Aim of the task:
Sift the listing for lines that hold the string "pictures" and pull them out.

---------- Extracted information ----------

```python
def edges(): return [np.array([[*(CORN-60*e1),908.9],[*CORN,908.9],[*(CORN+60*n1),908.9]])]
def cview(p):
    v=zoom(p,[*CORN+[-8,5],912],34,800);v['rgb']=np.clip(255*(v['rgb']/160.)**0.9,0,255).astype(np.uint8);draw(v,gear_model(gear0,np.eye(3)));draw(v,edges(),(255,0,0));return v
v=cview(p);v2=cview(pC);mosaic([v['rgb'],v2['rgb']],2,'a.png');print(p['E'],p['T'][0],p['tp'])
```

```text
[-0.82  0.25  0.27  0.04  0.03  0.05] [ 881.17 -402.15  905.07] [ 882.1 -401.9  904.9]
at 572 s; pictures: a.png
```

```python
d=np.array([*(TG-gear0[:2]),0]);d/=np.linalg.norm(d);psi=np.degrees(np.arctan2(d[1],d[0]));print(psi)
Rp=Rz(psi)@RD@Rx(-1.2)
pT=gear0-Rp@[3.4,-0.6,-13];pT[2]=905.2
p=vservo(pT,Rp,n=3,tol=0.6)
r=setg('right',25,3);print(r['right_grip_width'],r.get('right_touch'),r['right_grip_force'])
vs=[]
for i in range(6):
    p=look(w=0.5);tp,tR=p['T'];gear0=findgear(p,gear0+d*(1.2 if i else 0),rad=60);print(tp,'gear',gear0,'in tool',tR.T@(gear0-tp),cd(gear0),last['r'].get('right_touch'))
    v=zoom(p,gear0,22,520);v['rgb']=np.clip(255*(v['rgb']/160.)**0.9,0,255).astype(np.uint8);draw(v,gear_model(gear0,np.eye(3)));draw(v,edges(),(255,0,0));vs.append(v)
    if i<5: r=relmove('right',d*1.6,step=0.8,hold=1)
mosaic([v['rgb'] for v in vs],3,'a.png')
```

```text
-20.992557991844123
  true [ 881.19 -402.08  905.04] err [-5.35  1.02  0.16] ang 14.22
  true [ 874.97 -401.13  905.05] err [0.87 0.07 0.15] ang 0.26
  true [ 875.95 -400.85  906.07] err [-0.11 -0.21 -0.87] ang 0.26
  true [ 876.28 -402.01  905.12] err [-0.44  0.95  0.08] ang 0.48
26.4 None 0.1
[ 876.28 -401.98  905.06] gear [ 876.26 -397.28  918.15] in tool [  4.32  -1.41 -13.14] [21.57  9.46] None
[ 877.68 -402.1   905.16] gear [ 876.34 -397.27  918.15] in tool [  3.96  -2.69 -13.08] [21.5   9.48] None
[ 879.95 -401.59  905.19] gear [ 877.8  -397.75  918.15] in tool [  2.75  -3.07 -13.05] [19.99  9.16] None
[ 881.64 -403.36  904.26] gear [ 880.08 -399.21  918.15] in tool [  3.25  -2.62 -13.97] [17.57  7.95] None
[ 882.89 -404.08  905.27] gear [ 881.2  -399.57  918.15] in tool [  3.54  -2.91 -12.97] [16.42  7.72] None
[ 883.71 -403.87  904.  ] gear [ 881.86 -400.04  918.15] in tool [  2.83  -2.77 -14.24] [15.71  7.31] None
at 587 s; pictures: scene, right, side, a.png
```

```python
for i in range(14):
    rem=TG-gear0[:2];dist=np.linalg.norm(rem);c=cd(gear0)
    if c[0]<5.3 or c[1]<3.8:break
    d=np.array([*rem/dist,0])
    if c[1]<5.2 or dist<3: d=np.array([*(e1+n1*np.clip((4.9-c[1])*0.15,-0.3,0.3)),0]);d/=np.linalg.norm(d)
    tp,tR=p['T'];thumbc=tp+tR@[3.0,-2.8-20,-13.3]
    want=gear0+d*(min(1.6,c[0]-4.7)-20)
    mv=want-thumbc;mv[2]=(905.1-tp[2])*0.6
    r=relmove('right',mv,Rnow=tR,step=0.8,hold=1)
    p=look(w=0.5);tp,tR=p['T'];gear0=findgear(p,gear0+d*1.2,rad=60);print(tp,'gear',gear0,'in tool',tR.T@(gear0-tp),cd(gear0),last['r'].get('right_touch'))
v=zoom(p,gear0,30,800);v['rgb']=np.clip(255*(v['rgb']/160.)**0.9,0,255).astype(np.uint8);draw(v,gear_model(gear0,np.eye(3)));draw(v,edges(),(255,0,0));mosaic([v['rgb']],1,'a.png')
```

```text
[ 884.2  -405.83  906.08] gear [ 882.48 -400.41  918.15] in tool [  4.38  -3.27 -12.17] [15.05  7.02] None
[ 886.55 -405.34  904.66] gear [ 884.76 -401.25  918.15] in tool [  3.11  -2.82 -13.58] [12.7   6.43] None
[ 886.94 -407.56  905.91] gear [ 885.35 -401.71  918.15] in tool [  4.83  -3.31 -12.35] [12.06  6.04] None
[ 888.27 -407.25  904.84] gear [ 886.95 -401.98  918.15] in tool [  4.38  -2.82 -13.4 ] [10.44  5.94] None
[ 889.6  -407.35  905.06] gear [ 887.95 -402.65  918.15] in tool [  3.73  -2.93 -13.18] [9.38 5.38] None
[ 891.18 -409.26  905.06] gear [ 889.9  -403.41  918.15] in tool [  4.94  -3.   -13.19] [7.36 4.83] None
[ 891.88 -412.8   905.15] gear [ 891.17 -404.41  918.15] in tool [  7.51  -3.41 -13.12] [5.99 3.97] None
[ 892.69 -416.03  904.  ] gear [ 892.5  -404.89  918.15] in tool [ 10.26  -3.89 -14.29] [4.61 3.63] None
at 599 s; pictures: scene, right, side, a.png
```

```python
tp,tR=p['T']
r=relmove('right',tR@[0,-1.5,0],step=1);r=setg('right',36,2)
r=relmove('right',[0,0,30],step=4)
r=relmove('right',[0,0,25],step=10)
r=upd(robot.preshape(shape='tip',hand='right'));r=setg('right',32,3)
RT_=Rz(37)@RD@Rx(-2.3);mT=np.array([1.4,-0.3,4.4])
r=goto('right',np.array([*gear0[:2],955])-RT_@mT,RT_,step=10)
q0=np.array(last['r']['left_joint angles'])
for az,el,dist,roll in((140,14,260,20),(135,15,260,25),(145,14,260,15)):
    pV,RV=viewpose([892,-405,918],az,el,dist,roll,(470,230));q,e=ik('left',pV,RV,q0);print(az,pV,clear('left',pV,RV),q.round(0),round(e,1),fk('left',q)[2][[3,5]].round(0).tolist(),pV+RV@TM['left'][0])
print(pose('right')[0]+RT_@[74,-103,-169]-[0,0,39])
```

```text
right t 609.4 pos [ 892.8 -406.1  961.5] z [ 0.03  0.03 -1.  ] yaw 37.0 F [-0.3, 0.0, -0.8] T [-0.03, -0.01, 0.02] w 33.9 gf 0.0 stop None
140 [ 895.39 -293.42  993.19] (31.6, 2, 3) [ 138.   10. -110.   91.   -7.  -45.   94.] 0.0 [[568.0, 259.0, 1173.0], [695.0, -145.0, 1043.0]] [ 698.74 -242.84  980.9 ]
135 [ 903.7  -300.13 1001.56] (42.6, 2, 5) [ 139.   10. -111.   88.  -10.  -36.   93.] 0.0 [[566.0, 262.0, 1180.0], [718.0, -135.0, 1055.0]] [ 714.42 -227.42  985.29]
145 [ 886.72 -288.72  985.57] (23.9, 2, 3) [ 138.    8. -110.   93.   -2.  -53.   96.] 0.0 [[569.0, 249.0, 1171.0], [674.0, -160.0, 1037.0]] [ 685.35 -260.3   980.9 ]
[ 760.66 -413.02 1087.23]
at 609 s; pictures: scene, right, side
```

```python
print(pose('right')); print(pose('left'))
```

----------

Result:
at 572 s; pictures: a.png
at 587 s; pictures: scene, right, side, a.png
at 599 s; pictures: scene, right, side, a.png
at 609 s; pictures: scene, right, side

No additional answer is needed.